Why a Typewriter, Still
And what Van Neistat's got to do with it
Why a Typewriter, Still
Hey Creative Souls,
It’s been a while since I posted. Life, health and few other circumstances got in the way. But I’m back.
I’ve revamped the entire YouTube channel; whittled away some off-topic videos, tidied up the look and feel, updated some thumbnails and most importantly, started a new series of Shorts called the Type Writer Notes.
The Type Writer
There’s an Olivetti Lettera 35 in the corner of my office.
I paid about £40 for it after watching Van Neistat’s channel, which is the honest origin story and probably also the least interesting thing about it. Not that there is anything not-interesting about Van’s channel — it’s ace.
The ribbon is temperamental. The hammers stick if I type too fast. I’ve had to wedge the machine in place with a roll of sellotape behind it and two books either side to stop it sliding around when I’m using it. None of which is a problem. It’s the endearing nature of using this device.
What comes out of it I’ve been calling typewriter notes — single sentences, typed slowly, filmed in real time, posted as shorts on the CSP YouTube channel.
No music, no cuts, no voiceover — no gloss. Just the sound of the hammers hitting the page and a sentence appearing one letter at a time. Season 1 drew thirty quotes from the Solo Creator guide. Season 2, arriving in June or July, comes from the Communication Superpower workbook. Season 3 is still undecided. These guides and books are part of my deep work over at Cultivated.
Friction
There is a lot of friction involved in using a typewriter.
You can’t backspace to delete on a typewriter. You can use Tipex, but mostly you live with the spelling mistakes. You commit to the line as you’re typing it — even if said line has gaps, missing letters and errors.
If you go too fast the hammers lock up and you have to stop and reset — and work out where the next hammer will strike the page. You have to reload the paper — and it’s often at an angle.
The machine forces a relationship with the sentence that a keyboard often removes — every word costs something to put down, which means you notice what you’re saying in a different way.
That cost — the friction — though, also has a reward on the other side. Not in a productivity sense, obviously. It would be much faster to type these on the laptop sitting two feet away.
The reward is what the slowness produces — a kind of attention that’s hard to manufacture any other way, a disconnection from the internet, a slowing down, a pondering, a rhythmic beat from the hammers and keys, and an artefact at the end that feels different from a print out of the same words.
Why I do it
This isn’t a video about typewriters, really. Or this isn’t a newsletter about typewriters.

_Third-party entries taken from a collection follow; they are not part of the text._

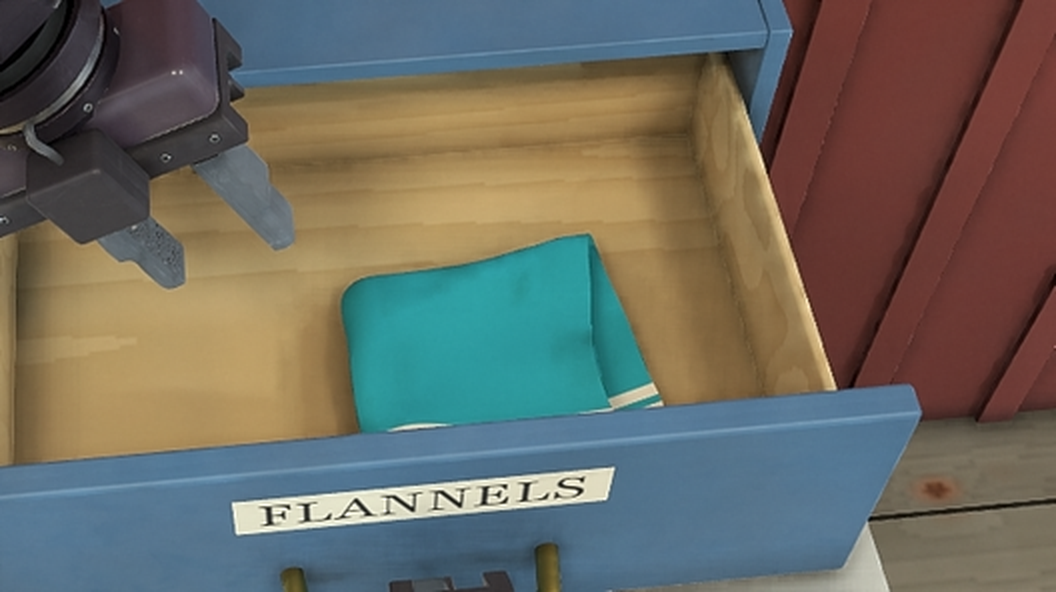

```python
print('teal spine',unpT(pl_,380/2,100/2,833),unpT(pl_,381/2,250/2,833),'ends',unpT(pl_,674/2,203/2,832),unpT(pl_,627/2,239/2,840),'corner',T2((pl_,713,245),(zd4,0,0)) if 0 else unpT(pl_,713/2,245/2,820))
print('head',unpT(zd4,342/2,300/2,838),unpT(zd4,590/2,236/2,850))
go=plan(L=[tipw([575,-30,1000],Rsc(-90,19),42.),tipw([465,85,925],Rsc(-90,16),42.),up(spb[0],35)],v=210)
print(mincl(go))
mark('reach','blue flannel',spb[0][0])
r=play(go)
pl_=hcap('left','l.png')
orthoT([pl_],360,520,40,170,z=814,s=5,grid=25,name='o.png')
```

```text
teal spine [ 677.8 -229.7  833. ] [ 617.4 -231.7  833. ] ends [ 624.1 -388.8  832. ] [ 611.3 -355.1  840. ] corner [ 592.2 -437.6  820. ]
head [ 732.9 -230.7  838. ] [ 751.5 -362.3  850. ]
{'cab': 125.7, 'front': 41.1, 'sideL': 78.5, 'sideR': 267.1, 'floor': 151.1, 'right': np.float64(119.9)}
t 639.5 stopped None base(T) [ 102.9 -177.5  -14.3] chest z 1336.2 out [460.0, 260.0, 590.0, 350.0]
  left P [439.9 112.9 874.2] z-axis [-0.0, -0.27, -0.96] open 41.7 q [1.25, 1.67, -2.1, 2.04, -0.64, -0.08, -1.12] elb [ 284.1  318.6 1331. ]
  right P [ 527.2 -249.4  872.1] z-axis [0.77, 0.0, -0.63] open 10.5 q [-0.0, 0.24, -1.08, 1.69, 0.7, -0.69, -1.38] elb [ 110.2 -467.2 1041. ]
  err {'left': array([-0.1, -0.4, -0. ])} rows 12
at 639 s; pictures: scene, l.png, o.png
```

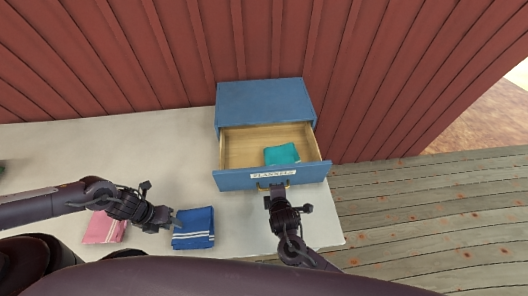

It’s about something I think is true about creative work more broadly: the tools we choose to use shape both what we produce and, more subtly, who we become while producing it.
There’s a time and a place for the most efficient medium. There’s also a time and a place for the medium that pushes back. A medium that creates more friction but also a much greater reward on the other side.
The typewriter pushes back.
That’s why it stays in the corner.
That’s why I use it often.
That’s why I make these typewriter shorts.
If you want to see the shorts as they appear, they live on the CSP YouTube channel.
The full video about why I’m doing this — including a tour of the sellotape engineering and a closer look at the artefacts — is there now too.
Until next time,
Rob..
Winchester. May 2026.



I had never thought about the concept of friction in writing. It makes sense that since you can't correct your mistakes with a typewriter as easily as you would with a keyboard, the consequence is you pay more attention to the words you choose. Really interesting idea!